The city municipality has re-started construction of a pedestrian walkway by Semsi Pasa Mosque, years after public outcry had halted it. Here’s what Istanbullites have to say about the project.
“Imagine yourself walking through congested streets and neighbourhoods—you are surrounded by things on your left and on your right. Suddenly, a beautiful jewel appears before you. You enter the courtyard of this structure…you continue walking and you reach the sea gate. Imagine the relief and contentment you feel with the sea stretching out before you.”
These are the words architect Halil Ibrahim Duzenli uses to describe the great reprieve the tiny Semsi Pasa mosque in Istanbul’s Uskudar district offers its visitors. Renowned for its position, as it sits directly on the coastline since its construction over 440 years ago, this distinctive structure is once again at the centre of a heated debate in Istanbul. Concerned citizens, historians, and architects fear that new construction efforts threaten the mosque’s unique features, alter Istanbul’s cityscape, and the legacy of the master Ottoman architect Mimar Sinan, who designed it.

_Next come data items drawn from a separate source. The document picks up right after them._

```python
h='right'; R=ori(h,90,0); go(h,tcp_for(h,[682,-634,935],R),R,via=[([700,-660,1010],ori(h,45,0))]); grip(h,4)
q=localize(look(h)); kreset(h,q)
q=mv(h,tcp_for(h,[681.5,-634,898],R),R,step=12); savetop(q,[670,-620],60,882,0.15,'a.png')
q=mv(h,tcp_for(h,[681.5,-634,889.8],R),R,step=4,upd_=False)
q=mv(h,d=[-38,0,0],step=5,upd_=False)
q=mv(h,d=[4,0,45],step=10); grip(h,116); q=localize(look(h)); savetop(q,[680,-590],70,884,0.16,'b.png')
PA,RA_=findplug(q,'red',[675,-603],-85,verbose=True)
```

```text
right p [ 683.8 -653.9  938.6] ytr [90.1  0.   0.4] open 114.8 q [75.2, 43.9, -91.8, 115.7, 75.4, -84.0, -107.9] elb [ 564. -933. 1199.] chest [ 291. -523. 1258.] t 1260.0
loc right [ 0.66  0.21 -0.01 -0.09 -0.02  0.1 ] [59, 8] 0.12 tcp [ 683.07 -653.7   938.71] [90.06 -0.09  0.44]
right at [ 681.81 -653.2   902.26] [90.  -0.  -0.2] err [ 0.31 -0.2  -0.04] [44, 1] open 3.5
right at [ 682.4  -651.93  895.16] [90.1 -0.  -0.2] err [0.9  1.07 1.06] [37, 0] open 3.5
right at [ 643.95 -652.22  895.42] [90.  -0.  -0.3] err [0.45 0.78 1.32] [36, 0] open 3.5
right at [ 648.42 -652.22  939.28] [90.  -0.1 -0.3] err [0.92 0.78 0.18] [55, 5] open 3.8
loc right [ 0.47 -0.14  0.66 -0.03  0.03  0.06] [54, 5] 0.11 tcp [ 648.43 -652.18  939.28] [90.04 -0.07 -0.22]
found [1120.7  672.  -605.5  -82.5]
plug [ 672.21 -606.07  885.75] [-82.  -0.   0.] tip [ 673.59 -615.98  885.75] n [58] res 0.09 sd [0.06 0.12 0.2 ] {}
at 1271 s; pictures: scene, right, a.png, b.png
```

On January 9, 2021, videos of construction workers laying out steel beams extending from the walls of the mosque toward the sea, started making the rounds on social media with the hashtag #SemsiPasaCamiineDokunma, “Don’t touch Semsi Pasa Mosque”. The Istanbul municipality had started building a sidewalk extending from the mosque several meters toward the sea, and observers feared its implications.

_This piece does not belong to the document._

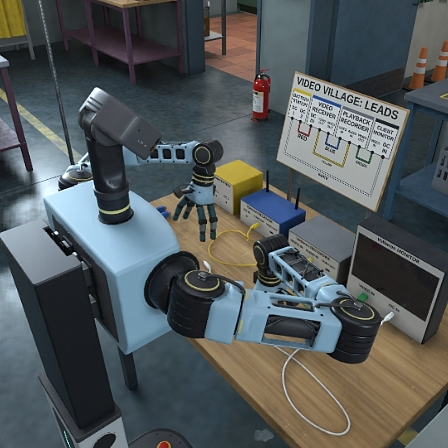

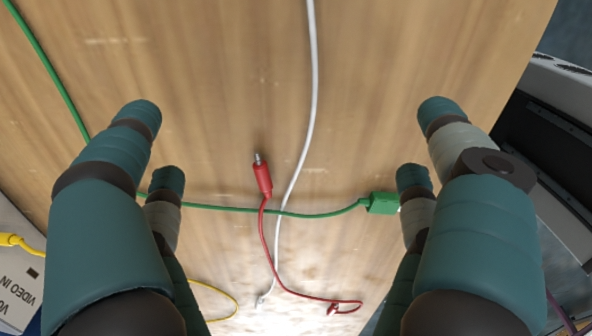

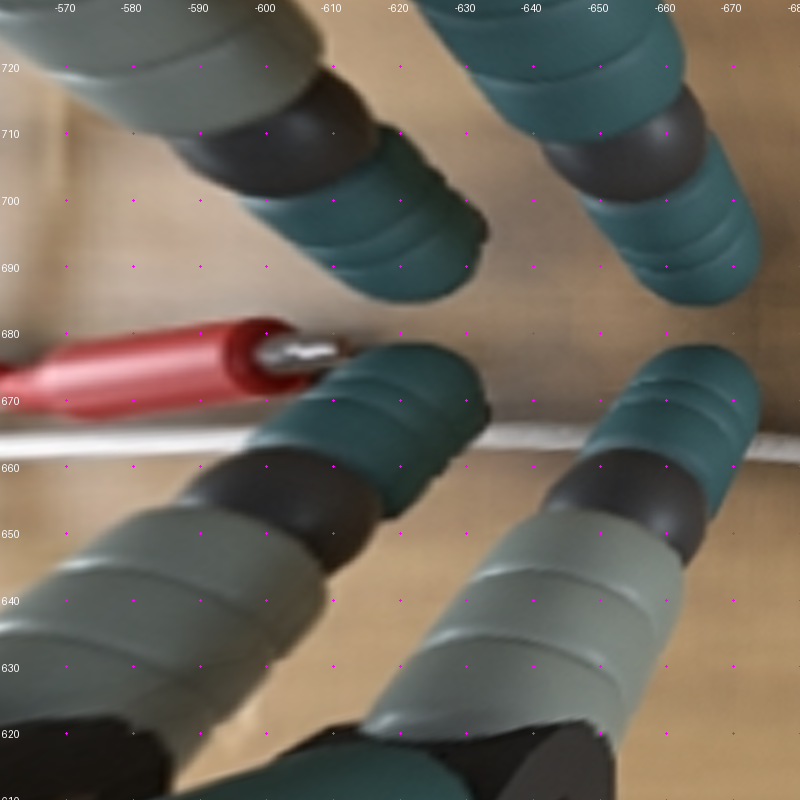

“For more than 400 years after Architect Sinan’s [death], there has been an effort to preserve the seaside quality of this mosque,” Nurefsan, a graduate student of sociology from Istanbul who has been following the events, told TRT World.
“Now, it is about to disappear in the name of ‘creating a pedestrian walkway’. Today, most buildings lack any aesthetic quality. If we’re not able to protect our historic sites, we will completely lose the essence of the city.”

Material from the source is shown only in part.